Anger at the new rules – Covid passes to enter crowded venues and mask-wearing in cinemas and theatres – will force the prime minister to rely on Labour votes to get them through the Commons on Tuesday.

In extraordinary language, one rebel vowed to defy the prime minister by claiming the vote is the “thin end of an authoritarian” wedge threatening “a free society in this country”.

“We are not a ‘papers please’ society. This is not Nazi Germany,” Yeovil MP Marcus Fysh told BBC Radio 5 Live.

He lashed out at a presenter pointing out that many people feel unsafe in crowded venues as “not worthy of working for the BBC”, saying to such people: “Don’t go then”.

The comments come after Graham Brady, the chair of the powerful 1922 committee of Conservative backbenchers, accused his own government of “a disastrous assault on liberty”.

“Months when people were banned by law from seeing their children or grandchildren,” he wrote in a newspaper article.

“Businesses forced to close; the state not just telling people not to go to work but paying them not to. And yes, nearly half a year in which we went full Eastern Bloc and no one was allowed out.”

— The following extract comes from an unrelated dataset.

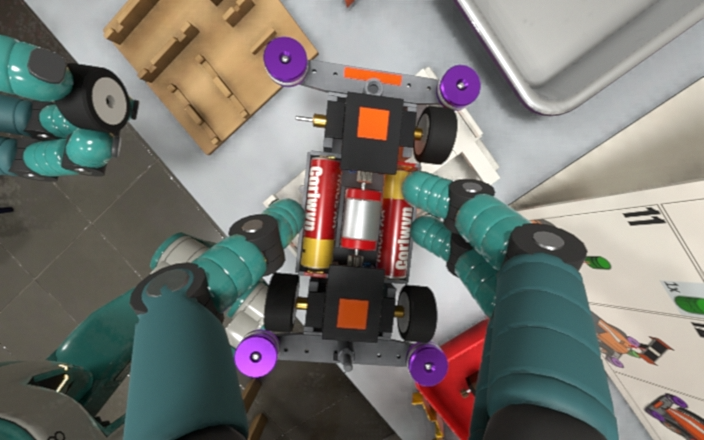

Sir Graham also condemned the Plan B measures ahead of Tuesday’s vote, saying: “There seems no let up to this kind of self-defeating, dystopian logic.”

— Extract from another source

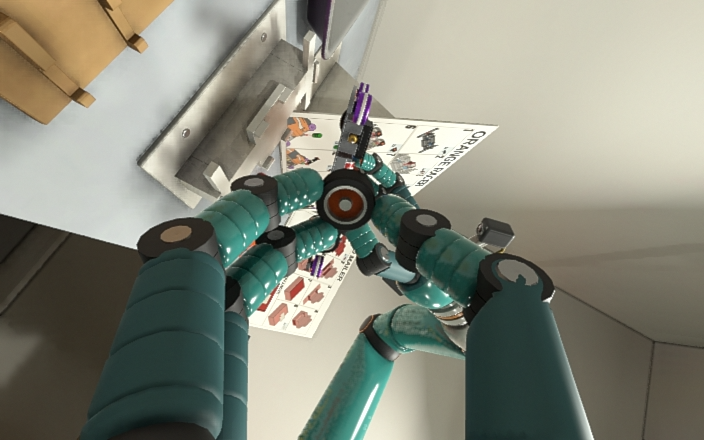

“We were told these measures might be lifted before Santa took to his sleigh, and certainly before half the country was pinged into the gulag,” the Altrincham and Sale West wrote.

Around 70 Tory MPs have signalled they will vote against Covid passes for crowded venues – wrongly labelled “vaccine passports” by many, although a negative test result will also be allowed.

There are likely to be separate votes on that key controversy, on the extension of face covering rules and on requiring a daily negative test result to avoid isolation as the contact of a household member with Covid.

Mr Johnson’s spokesman, asked for his message to Tory rebels, said: “We are facing a tidal wave of omicron and these Plan B measures are a vital part of enabling us to buy time, so that we can get more of these booster doses in arms and provide the protection that will protect both lives and livelihoods.

On certification for crowded venues, he said: “It allows us to keep some of these settings open which is vital for hospitality, where otherwise we would have had no choice but to close them, which no one wants to see.”